Herb Clippert remembers coming to the Renaissance Faire on the property that is now Gateway Park on State Route 302 in Wauna. When he saw earth-moving equipment in 2017, he “didn’t know what it would turn out to be.”
The 72-acre park has been transformed since its incremental acquisition by Key Pen Parks in 2013 and 2016. Major grants won through community organizing paid for the construction of a picnic shelter, restrooms, multiple playgrounds, off-leash dog areas, parking and access to 360 Trails Park. On a sunny day, even in winter, it is common for the parking lots to be full.
“It’s awesome what they did,” Clippert said. He visits three times a week from Rosedale to walk his puppies. “It’s so big. You can do everything here.”
The park feels full of life yet uncrowded. Amber Malcolm, who visited recently from Olalla with her 11-month-old daughter, said she is drawn to the park because there is a little kid area for her daughter, a bigger kid area for her older son and trails for her husband to mountain bike. “He’ll go off and ride while the kids are on the playground.”
She said that for months, early in the pandemic, she and her husband were too cautious to visit parks. “We got to a breaking point,” she said. “Being outside makes you feel better.”
Ray Gilmore of Lakebay said he and his wife and two kids come several times a month. Some visits they set out to hike the trails, but they usually end up on the playground. He said one doesn’t expect parks on the Key Peninsula to be so nice. “It reminds me of a park in San Diego or something, where you have nature trails, a dog park and everything,” he said.
Gateway Park, with its close connection to 360 Trails Park, has made the Key Peninsula something of a destination, especially in the mountain biking community.
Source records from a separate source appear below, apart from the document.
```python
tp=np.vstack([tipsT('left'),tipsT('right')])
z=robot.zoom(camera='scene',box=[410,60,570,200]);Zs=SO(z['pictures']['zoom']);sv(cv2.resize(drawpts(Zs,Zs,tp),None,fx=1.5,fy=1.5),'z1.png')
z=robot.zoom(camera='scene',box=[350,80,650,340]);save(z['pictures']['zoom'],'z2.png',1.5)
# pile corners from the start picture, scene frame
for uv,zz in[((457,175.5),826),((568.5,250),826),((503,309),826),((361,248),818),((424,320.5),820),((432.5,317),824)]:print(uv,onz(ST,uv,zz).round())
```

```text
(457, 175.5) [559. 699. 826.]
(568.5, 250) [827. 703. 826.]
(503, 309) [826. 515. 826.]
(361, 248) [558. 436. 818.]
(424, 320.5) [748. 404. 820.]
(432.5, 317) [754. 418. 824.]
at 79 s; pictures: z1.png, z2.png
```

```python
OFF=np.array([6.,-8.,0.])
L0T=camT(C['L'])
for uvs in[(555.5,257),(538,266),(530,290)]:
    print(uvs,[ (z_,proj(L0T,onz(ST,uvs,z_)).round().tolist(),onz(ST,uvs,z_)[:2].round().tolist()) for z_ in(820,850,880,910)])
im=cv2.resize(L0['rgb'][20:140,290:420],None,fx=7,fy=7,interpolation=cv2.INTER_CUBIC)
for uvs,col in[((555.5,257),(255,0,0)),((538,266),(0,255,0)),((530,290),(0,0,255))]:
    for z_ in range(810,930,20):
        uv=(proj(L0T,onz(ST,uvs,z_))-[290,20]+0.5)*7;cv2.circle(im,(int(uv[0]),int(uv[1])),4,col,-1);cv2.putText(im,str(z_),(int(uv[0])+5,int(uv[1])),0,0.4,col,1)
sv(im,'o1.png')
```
Mark Poupard, a beginning mountain biker who recently made the trek from his home in Olympia, said it’s a good park for riders looking to build their skillset. It has “a good track for all skill levels,” he said, “beginner to expert.”
Erica Sprague, an expert young horseback rider from Gig Harbor, said she comes at least once a week because of the variety and quality of the trails. “I like the jump lines. You get a lot of air on them, and they’re really free-flowing,” she said. “It’s cool to see everyone use it.”
Elsewhere, it is not uncommon for tensions to mount between hikers, mountain bikers and horseback riders, yet at Gateway Park and 360 Trails there seems to be space for all types of users. Janey and Roger Aiken, who regularly come from Purdy to walk the trails, said that everyone has been “pretty darn friendly.”
“It’s a beautiful place,” Janey said. “You can still find that piece of heaven, you know?”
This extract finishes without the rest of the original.